It is extremely important to keep in mind when arriving at these conclusions that nowhere in the novel is Galdós addressing a theological problem; it is always a human one: the nature of an individual in conflict with society's expectations and institutions, not with the deity. «Determinism» and «predestination» are concepts that exist in entirely different realms. Whether God (as conceived in nineteenth-century Spain) could save Torquemada in the Christian sense despite his demonstrated inability to change -and Gamborena's insistence that salvation depends upon that change- is not at issue. Whatever might be the divine solution -and God, after all, did not create Torquemada- Galdós makes his own emotions clear. If we mistake the question being asked, there is no hope of a meaningful answer. It is unthinkable   —117→   to accept as the dominant context in this matter that of Father Gamborena, the «domador de salvajes». The reader who doubts this is referred to El doctor Centeno II, IV, 3-6, where a death scene of similar elements is enacted, the narrator openly condemning those who would deal with the dying in the manner of Gamborena. Simple humanity takes precedence over sacraments. The portrait of the priest is an exterior one only and it is more subtle and open-ended than that of many critically-viewed clerics in the novels of Galdós; indeed, one critic, after evaluating all of the priests in Galdós' novels, singles him out as one of the three most admirable.195 But Gamborena is plainly conducting as cruel and materialistic a «deal» in saving Torquemada's soul as the latter was doing in Volume I. It is a question of money for the church, while Cruz del Águila, his ally, only looks to the other world when the money and position of this one are firmly in hand. Moreover, the prospect of salvation as manifested in the «ascending» titles of the volumes is denied in each case. The fire does not purify, the cross produces only suffering, and purgatory does not purge. Neither does San Pedro save -but at the moment that this new question (a theological one) surfaces, the narrator as «el profano» intervenes and concludes the novel with almost 250 words of text on the subject of whether the miser was or was not saved, all the while insisting that one cannot know. How would our reading of the novel change if these words had not been written? Their feigned absence might illuminate their presence.196

Wolfgang Iser claims persuasively that «indeterminacy is the fundamental precondition for reader participation» and that «the act of reading is... a process of seeking to pin down the oscillating structure of the text to some specific meaning».197 He then goes on to consider the effects of just such authorial comments and evaluation as Galdós has made at the end of Torquemada's trajectory:

The author is obviously not exclusively motivated to prescribe, by means of the commenting parts of his text, the understanding of the narrative by the reader... One has the feeling that the author's remarks are made with a view not to interpreting the meaning of the events but to gaining a position outside them, as it were, from a distance. The commentaries, then, strike one as mere hypotheses, and they seem to imply other possibilities of evaluation than those that arise directly from the events described... The commentaries on different situations often reveal different standpoints of the author himself. Are we, then, to trust the author when he makes his comments?... They... frequently uncover many unexpected features of the narrative process, which without these clues one might not have noticed. The commentaries provoke the faculty of judgment... The fact that the novel does not set forth its own intention does not mean that no intention exists. Where is it to be found?

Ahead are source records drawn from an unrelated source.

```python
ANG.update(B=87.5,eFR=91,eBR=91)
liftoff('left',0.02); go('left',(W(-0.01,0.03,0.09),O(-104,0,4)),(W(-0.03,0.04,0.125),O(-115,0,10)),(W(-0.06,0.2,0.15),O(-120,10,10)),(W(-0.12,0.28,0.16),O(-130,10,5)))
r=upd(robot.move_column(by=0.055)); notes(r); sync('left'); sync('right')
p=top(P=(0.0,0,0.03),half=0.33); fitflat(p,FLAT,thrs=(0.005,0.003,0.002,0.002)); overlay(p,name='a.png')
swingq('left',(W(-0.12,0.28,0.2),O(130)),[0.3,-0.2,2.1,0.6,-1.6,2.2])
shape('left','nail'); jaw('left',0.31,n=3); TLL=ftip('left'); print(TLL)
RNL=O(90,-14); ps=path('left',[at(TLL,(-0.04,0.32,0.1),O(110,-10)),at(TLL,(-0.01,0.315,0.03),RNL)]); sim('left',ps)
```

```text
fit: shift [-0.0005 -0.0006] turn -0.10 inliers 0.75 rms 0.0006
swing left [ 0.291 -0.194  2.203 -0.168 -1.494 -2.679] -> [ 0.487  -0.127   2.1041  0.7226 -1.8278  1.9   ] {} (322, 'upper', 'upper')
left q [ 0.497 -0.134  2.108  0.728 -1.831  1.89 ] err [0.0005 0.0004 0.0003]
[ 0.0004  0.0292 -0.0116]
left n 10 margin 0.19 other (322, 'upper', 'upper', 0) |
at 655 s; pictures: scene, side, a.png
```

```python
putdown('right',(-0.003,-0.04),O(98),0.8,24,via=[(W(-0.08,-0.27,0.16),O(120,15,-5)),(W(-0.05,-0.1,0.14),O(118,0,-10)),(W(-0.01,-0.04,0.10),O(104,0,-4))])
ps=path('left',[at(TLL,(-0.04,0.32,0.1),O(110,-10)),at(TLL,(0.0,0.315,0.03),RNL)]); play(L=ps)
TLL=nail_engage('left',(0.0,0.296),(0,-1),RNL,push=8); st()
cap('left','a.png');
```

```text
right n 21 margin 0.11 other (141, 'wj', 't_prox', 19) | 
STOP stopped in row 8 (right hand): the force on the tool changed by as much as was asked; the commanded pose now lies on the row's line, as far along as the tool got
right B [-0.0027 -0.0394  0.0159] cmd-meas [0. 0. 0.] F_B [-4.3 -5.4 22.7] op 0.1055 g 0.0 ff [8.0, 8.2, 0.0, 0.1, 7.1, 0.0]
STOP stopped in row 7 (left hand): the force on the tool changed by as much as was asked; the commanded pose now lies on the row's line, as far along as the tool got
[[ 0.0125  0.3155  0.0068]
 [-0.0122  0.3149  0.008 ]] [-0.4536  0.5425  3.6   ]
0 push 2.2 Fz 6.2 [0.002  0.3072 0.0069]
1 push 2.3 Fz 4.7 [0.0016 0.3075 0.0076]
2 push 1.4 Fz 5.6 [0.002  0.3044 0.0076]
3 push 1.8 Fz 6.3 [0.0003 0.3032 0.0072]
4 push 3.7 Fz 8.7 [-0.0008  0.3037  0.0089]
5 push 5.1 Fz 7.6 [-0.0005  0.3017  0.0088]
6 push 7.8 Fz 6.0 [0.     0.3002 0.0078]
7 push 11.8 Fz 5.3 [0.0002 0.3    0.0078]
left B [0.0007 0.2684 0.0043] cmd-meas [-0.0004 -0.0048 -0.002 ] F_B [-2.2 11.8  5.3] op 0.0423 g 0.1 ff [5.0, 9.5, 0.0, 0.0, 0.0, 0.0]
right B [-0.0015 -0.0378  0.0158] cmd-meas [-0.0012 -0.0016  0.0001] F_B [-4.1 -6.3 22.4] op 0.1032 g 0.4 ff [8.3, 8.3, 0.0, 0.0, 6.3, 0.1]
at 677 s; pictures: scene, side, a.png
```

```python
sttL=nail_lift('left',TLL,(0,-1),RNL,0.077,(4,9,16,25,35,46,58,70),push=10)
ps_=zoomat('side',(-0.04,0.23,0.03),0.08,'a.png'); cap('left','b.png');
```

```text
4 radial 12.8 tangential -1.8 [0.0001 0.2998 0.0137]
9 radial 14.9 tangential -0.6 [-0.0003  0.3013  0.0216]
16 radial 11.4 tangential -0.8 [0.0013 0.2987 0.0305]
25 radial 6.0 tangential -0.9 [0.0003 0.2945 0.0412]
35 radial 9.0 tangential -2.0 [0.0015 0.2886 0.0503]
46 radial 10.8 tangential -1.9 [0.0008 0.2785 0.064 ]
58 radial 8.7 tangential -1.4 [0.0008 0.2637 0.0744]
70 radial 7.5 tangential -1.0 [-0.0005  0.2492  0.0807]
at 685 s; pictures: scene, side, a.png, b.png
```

(pp. 18-24)198                

The effect of the conclusion in the case of Torquemada is to draw forth the reader's disagreement with the narrator's pious agnosticism and to plead Torquemada's case on other grounds: those of the novel's theme and structure. Although it has not to my knowledge been commented on, Galdós uses the technique in other works also. A comparable instance of such indeterminacy in Fortunata y Jacinta is the following passage from the honeymoon trip of Part I:

Fue cosa repentina, provocada por no sé qué, por esas misteriosas iniciativas de la memoria, que no sabemos de dónde salen. Se acuerda uno de las cosas contra toda lógica, y a veces el   —118→   encadenamiento de las ideas es una extravagancia y hasta una ridiculez. ¿Quién creería que Jacinta se acordó de Fortunata al oír pregonar las bocas de la Isla? Porque dirá el curioso, y con razón, que qué tienen que ver las bocas con aquella mujer. Nada, absolutamente nada.

(I, V, 7)                

This astonishing paragraph, one of the supreme examples of Galdós' psychological genius, cannot be meaningful on a first reading because the narrator's denial of meaning comes before the reader has the facts with which to refute his «Nada», rather than after as in San Pedro, but future readings will demonstrate that the teller knew otherwise, his denial provoking us to relate these bocas to those of Jacinta's later maternal dream (I, VIII, 2) and the entire elaboration of the contrasting roles of the two women. Note the invention on Galdós' part in this passage of «el curioso», a figure comparable to «el profano» in the San Pedro excerpt: that is, «one who does not know».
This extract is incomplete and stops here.